We need more plays like The Great Forgotten to remember the infinite struggles that remain pertinent, not only for women, but for all those who have suffered and struggled to be heard. This is a fresh piece with all the elements that make theatre great—beauty, tragedy, and impeccable storytelling. In 2015, all facets of the theatre remain dominated by men, and women playwrights remain in the shadows. This play is deserving of a larger production to bring its message and artistry to audiences yearning for more than fifty shades of rehashed shows.
Review/ “The Great Forgotten”
Louise A. Gikow
Can any individual heal him or herself when an entire society is suffering?
In a sense, that’s the question at the center of “The Great Forgotten,” a promising new play written by the mother-and-daughter team of Kacie and Karen Devaney.
The play takes place in 1920, at the beginning of what would soon be dubbed the Roaring Twenties. Young women everywhere have chopped off their hair and cropped their skirts, put in their diaphragms and put out in the back seats of newly-available automobiles. The two lead characters—sisters Elizabeth (Lizzy) and Celia—are dancers in a jazz club, leading what initially seems to be a gay life. But we soon discover that they both served as nurses during World War I. And despite their desperate efforts, it’s clear that they have been unable to put the war behind them.
The Great War caused an enormous loss of life -- by 1918, 16 million young men had perished. The men who came home, immortalized by Ernest Hemingway and F. Scott Fitzgerald as “The Lost Generation,” never really regained their footing. But what happened to the women of this era is less clear.
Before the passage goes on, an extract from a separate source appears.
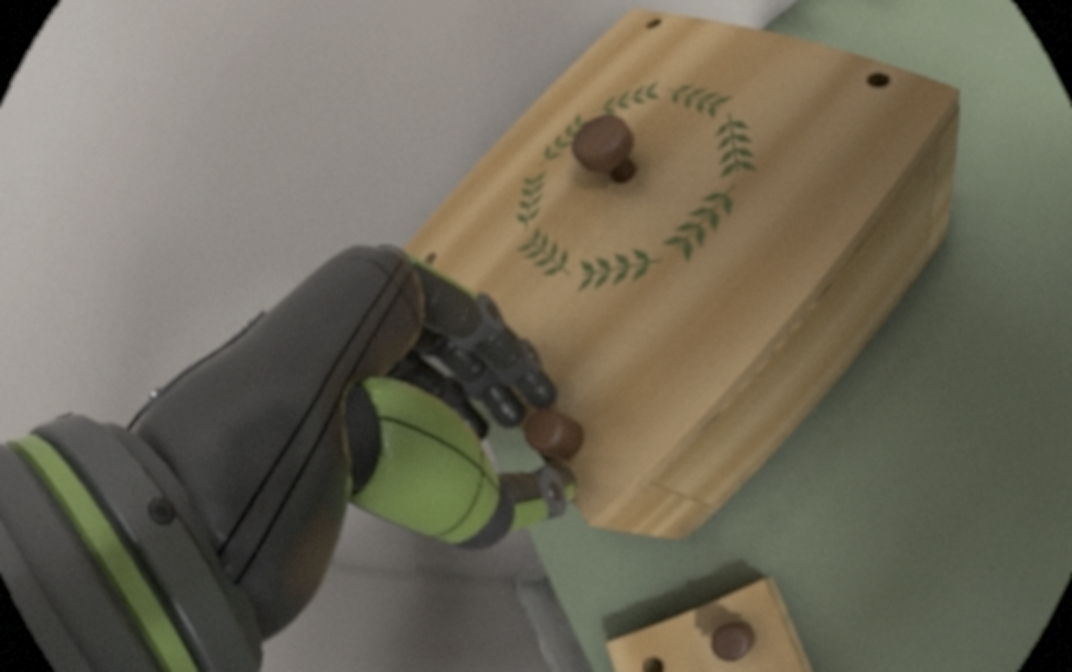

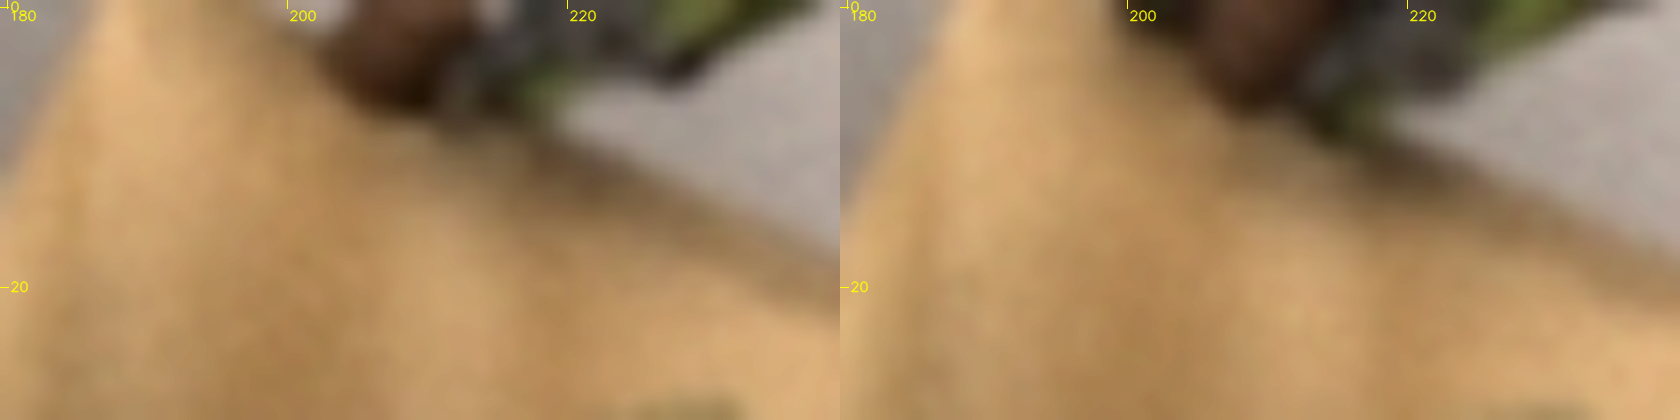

The Devaney’s make the point that many young women were intimately involved in the struggle, and their pain was equal or sometimes greater than that of the men’s. Women didn’t start the war; they only cleaned up after it. As Lizzy says sardonically after she misses a cue, “It’s not like anyone’s gonna die because I missed a few steps, right?”
While her sister Celia comforts herself in the arms of a man who made it home, Lizzy strikes up a conversation with a veteran who stumbles into the bar. He begins by voicing all sorts of misconceptions about her involvement in the war. When she bitterly tells him that she was probably at the front way longer than he was, he encourages her to tell her story, and she reluctantly agrees.
The play is constructed as a series of flashbacks, traveling from the jazz club where the two sisters entertain to the hospital where they worked during the war and the church where Elizabeth secretly married her lover, who of course later died. The juxtaposition is expertly handled even if the outcome is to be expected.
The play is both a lament to loves and lives lost and a passionate plea for, if not equal rights, at least respect for women’s roles. It tackles a huge span of subjects—war, love, death, feminism, even unwanted pregnancy.
Perhaps this is a bit too much to address, but ultimately, the play rises above it. The writing is passionate, articulate and heart-felt. Will Lizzy eventually heal? A coda suggests she probably won’t. But she will do the next best thing—she’ll go on. Perhaps that’s all we can hope for...and at least for now, perhaps it will have to be good enough.